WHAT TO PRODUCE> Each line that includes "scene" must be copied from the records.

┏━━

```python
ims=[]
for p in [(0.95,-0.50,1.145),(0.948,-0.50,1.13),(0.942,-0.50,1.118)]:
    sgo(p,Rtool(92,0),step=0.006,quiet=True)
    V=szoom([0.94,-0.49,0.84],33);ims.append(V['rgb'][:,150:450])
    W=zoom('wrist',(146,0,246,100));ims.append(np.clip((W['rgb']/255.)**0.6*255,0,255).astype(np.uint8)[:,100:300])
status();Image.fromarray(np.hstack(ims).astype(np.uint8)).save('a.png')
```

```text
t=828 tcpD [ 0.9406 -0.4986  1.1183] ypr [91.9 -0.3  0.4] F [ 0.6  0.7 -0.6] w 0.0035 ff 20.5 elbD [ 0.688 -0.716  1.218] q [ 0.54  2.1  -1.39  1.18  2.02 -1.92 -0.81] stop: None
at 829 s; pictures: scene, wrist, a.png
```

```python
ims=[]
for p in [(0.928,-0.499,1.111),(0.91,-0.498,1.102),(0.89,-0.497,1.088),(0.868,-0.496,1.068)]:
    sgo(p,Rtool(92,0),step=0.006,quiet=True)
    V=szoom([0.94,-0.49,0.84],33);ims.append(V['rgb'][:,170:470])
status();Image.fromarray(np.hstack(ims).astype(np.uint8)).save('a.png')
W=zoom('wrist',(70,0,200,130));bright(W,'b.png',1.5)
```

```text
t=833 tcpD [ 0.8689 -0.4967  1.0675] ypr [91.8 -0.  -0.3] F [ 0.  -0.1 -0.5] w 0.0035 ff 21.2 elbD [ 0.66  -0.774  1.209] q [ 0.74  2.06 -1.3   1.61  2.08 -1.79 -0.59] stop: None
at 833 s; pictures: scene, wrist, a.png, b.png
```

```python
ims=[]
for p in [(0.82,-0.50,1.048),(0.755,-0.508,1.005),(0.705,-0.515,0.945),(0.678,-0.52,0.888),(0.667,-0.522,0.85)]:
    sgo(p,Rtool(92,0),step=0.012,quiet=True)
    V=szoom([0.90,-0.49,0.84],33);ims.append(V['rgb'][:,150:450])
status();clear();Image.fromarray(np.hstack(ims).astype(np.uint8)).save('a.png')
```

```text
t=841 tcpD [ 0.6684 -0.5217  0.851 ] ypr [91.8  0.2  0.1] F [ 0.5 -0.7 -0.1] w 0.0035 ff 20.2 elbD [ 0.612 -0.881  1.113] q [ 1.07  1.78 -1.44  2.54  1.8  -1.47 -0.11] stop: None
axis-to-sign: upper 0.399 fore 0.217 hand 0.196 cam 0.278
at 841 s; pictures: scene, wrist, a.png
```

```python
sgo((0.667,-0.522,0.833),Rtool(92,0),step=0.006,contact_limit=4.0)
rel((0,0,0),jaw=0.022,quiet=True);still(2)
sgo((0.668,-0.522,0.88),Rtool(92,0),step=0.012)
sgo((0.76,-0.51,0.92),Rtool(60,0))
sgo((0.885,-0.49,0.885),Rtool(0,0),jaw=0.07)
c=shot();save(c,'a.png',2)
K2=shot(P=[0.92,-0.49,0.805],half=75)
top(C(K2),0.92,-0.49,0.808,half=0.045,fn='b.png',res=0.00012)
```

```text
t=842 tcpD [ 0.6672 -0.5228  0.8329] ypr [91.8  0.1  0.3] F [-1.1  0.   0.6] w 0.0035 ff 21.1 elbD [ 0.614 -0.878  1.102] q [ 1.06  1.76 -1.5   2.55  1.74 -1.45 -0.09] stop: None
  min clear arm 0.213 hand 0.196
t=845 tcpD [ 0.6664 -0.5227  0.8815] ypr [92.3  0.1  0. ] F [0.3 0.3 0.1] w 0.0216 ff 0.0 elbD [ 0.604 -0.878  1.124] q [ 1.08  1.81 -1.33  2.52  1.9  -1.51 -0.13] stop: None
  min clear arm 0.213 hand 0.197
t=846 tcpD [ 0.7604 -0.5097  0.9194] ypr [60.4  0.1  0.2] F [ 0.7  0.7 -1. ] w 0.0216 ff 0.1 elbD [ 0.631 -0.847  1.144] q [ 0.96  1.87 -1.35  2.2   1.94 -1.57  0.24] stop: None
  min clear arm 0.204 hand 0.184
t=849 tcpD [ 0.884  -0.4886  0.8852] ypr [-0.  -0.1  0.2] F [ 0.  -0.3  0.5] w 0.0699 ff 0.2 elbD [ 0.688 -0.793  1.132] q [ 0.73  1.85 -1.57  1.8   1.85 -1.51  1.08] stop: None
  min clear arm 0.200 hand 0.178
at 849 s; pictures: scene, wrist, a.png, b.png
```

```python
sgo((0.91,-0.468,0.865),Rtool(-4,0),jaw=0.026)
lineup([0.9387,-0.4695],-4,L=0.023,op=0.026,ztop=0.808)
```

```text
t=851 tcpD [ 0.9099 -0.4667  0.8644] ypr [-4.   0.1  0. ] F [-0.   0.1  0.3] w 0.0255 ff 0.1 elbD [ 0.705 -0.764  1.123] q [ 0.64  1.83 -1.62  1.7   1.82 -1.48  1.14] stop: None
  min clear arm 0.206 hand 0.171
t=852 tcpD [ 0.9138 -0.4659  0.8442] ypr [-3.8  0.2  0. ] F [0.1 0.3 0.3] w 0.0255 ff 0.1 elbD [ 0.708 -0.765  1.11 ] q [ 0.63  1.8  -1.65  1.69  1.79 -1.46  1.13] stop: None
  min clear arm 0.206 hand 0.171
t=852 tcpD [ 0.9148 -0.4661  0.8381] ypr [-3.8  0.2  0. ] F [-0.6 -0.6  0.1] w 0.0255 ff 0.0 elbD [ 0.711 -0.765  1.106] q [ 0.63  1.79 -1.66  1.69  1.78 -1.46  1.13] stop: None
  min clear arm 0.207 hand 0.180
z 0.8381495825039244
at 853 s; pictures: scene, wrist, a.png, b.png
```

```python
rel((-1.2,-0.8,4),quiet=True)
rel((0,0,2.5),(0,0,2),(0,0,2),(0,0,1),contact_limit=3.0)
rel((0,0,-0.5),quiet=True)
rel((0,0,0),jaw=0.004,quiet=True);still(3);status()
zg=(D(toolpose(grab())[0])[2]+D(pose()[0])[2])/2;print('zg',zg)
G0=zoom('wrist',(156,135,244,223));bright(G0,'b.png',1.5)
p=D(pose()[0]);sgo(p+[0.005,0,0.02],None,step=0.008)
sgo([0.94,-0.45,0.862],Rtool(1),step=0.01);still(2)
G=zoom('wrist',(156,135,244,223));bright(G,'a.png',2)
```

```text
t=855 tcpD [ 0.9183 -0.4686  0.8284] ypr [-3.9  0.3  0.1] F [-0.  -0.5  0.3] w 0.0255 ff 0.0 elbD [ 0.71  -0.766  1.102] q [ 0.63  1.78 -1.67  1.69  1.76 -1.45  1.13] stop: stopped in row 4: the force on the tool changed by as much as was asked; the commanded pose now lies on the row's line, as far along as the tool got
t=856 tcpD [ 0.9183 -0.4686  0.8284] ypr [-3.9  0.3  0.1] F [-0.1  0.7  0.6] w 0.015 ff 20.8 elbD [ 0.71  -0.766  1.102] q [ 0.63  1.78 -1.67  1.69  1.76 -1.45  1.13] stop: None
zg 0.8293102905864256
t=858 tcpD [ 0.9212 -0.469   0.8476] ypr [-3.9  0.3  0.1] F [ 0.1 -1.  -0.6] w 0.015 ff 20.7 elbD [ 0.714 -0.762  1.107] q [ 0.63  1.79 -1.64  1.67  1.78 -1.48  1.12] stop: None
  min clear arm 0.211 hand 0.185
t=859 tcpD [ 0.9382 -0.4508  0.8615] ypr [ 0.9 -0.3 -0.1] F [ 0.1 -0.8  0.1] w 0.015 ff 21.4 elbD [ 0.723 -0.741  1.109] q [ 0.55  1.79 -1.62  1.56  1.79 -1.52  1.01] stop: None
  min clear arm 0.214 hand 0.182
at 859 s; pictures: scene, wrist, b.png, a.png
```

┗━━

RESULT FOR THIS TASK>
at 829 s; pictures: scene, wrist, a.png
at 833 s; pictures: scene, wrist, a.png, b.png
at 841 s; pictures: scene, wrist, a.png
at 849 s; pictures: scene, wrist, a.png, b.png
at 853 s; pictures: scene, wrist, a.png, b.png
at 859 s; pictures: scene, wrist, b.png, a.png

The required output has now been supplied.